Kegiatan MOS hari itu diisi dengan pengenalan lingkungan sekolah, para calon siswa kini dikumpulkan di satu aula untuk seminar, sistemnya masih seperti di lapangan sewaktu apel pagi. Setiap kelompok berbaris sesuai nomor, nomor tersebut dibawa oleh ketua kelompok yang biasanya berada di barisan paling depan, kemudian diikuti para anggota dibelakangnya.

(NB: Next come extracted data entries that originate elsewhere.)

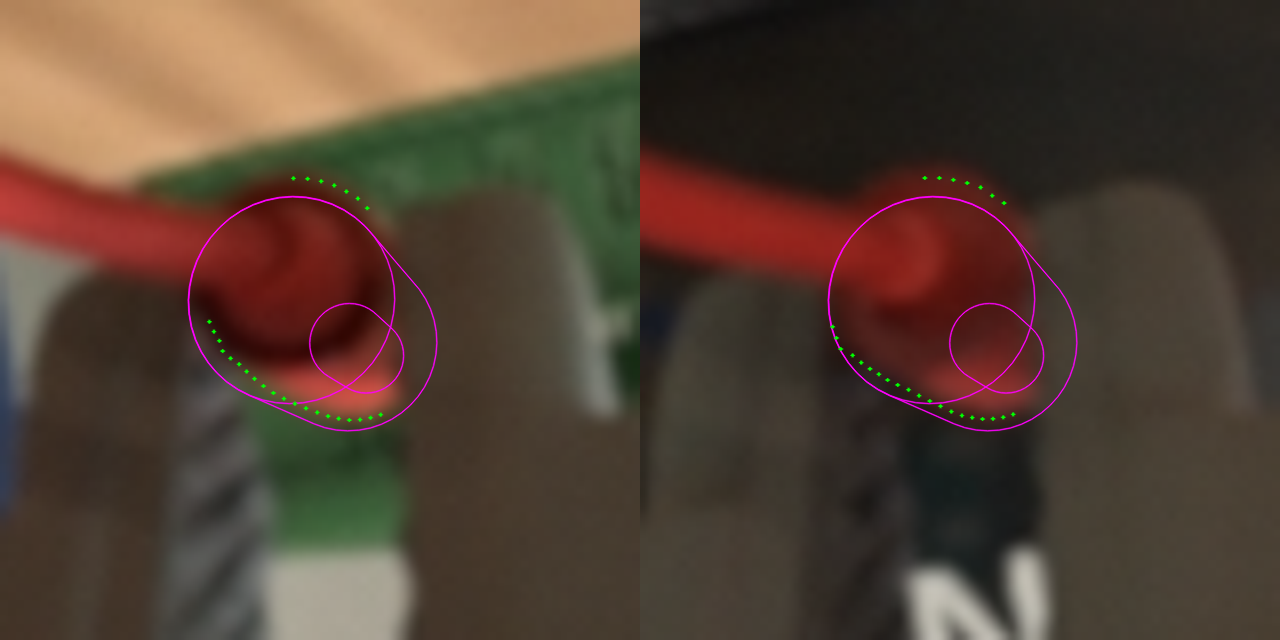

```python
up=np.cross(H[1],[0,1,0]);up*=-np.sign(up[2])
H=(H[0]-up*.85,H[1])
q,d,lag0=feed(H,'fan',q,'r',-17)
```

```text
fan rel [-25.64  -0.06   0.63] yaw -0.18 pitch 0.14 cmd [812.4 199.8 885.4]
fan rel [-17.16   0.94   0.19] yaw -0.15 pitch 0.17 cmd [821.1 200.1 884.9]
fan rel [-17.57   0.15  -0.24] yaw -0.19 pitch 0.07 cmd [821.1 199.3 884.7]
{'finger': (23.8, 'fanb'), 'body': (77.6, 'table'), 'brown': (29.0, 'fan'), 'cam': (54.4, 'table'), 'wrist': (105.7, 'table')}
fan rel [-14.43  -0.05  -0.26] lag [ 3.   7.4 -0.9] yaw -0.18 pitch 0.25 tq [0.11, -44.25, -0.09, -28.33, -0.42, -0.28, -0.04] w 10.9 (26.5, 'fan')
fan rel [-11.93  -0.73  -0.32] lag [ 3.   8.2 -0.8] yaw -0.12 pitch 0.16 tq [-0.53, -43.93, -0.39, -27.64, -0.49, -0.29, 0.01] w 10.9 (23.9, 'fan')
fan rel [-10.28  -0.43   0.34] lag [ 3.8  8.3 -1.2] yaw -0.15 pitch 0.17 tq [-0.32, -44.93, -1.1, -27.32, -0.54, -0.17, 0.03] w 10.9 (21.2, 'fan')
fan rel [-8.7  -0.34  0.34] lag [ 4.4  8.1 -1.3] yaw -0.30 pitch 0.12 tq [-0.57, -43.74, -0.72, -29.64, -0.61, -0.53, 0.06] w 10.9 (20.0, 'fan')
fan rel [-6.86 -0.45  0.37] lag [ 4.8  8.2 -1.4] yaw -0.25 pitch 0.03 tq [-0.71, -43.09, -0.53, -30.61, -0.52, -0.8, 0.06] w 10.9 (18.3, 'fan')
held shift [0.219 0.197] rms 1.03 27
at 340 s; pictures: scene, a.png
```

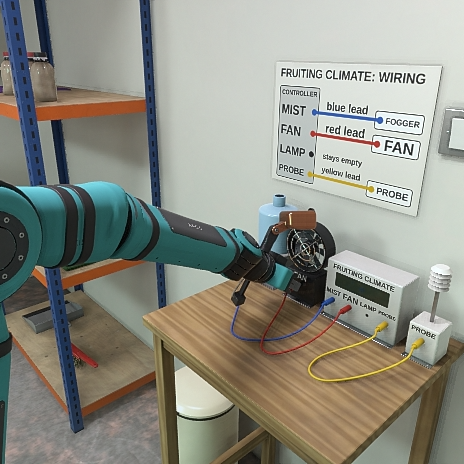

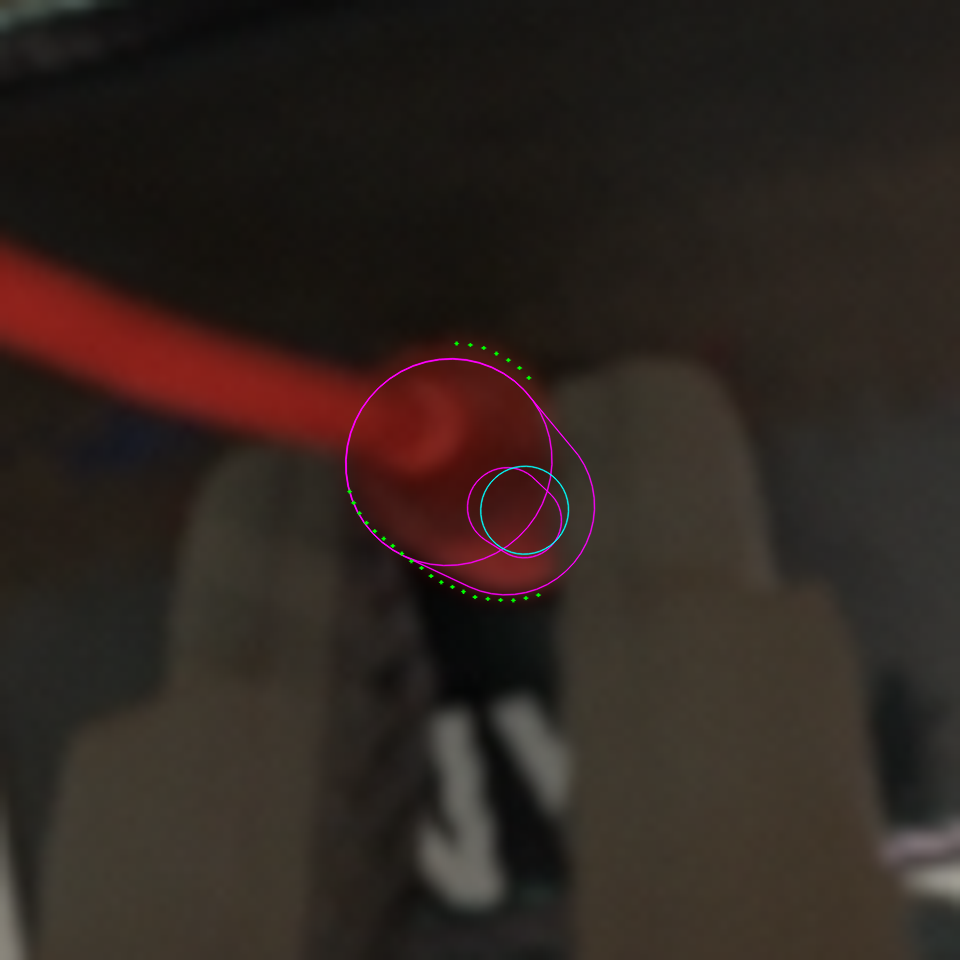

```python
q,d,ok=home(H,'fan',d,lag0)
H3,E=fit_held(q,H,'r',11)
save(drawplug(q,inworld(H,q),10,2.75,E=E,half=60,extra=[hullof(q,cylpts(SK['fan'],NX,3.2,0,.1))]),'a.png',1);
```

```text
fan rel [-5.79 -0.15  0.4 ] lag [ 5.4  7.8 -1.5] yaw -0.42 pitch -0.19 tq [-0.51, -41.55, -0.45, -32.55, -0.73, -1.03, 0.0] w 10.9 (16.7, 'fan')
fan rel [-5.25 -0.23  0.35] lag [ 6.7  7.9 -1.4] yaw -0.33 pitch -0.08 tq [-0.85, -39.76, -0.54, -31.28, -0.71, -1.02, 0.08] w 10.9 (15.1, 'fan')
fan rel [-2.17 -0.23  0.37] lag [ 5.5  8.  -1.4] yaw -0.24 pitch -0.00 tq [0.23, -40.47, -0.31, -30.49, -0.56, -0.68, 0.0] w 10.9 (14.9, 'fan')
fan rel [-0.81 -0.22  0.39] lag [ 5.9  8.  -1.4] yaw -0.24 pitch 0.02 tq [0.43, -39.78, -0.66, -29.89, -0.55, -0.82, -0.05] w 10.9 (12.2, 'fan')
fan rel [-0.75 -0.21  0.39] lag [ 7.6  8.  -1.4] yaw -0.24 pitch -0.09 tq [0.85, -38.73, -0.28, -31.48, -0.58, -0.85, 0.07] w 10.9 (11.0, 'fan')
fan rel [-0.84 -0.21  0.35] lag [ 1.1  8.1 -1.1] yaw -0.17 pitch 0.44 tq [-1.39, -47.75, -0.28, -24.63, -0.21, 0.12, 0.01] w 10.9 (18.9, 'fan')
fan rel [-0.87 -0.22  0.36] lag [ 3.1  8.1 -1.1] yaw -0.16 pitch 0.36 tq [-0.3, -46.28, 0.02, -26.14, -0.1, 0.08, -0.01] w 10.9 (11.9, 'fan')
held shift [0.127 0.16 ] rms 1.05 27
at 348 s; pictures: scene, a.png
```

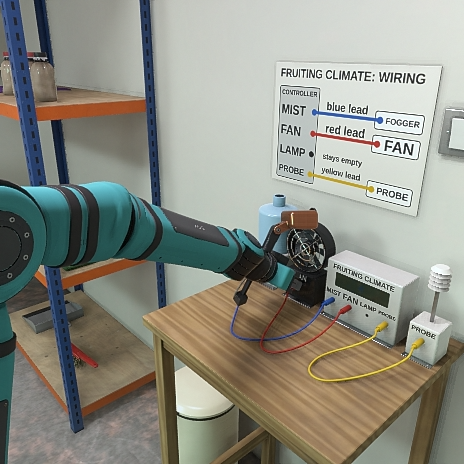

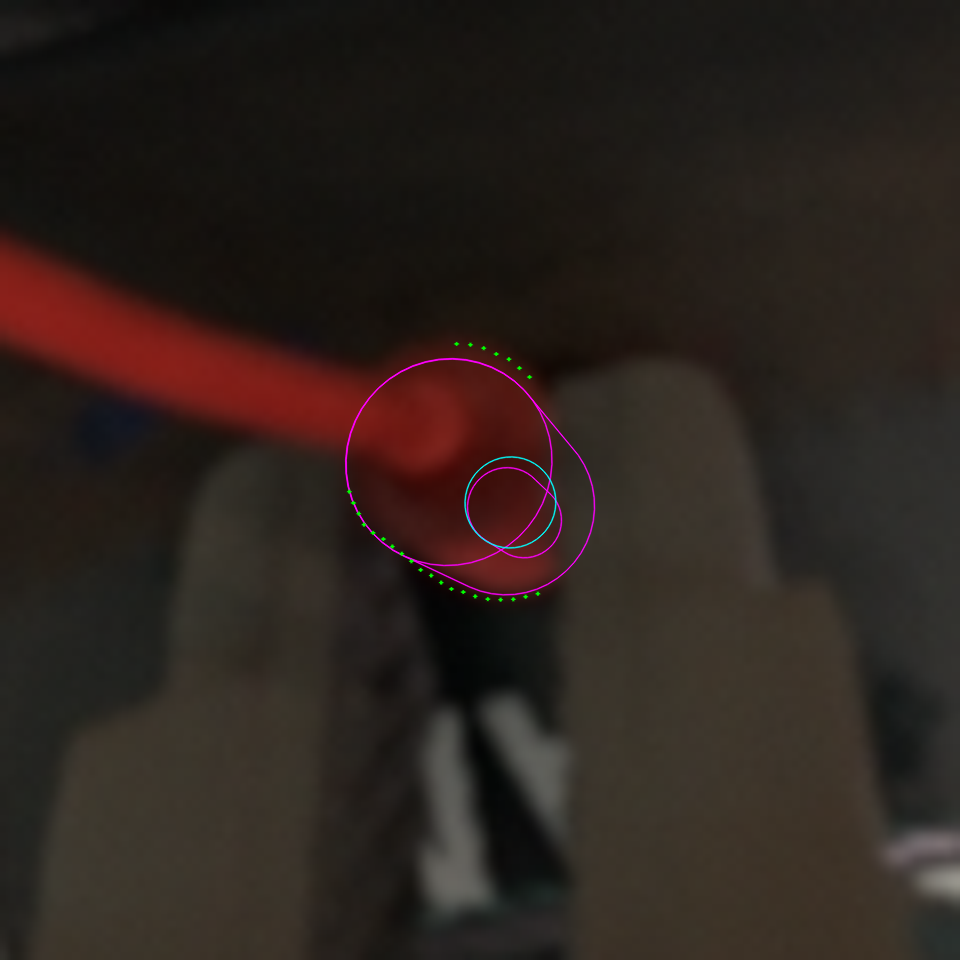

Seminar MOS berisi sejarah sekolah, struktur organisasi, fasilitas, berbagai macam kegiatan akademik maupun non-akademik, motivasi untuk para calon siswa, dan info seputar sekolah lainnya.
Pada menit-menit pertama Hana masih semangat mendengarkan penjelasan pemateri di depan, karena begitu antusiasnya ia akan berganti status menjadi anak SMA.
Penjelasan demi penjelasan disampaikan, namun lama-kelamaan hal tersebut hanya terdengar seperti ocehan-ocehan yang membuat Hana mulai merasa bosan, apalagi Zia berada jauh diujung sana, dan ia masih sangat malu untuk mengawali obrolan dengan orang asing.
Hana mengedarkan pandangan pada orang-orang di sekelilingnya, sebagian mereka tengah mencatat apa yang pembicara katakan, sebagian lagi malah asyik bercanda hingga beberapa kali ditegur oleh panitia.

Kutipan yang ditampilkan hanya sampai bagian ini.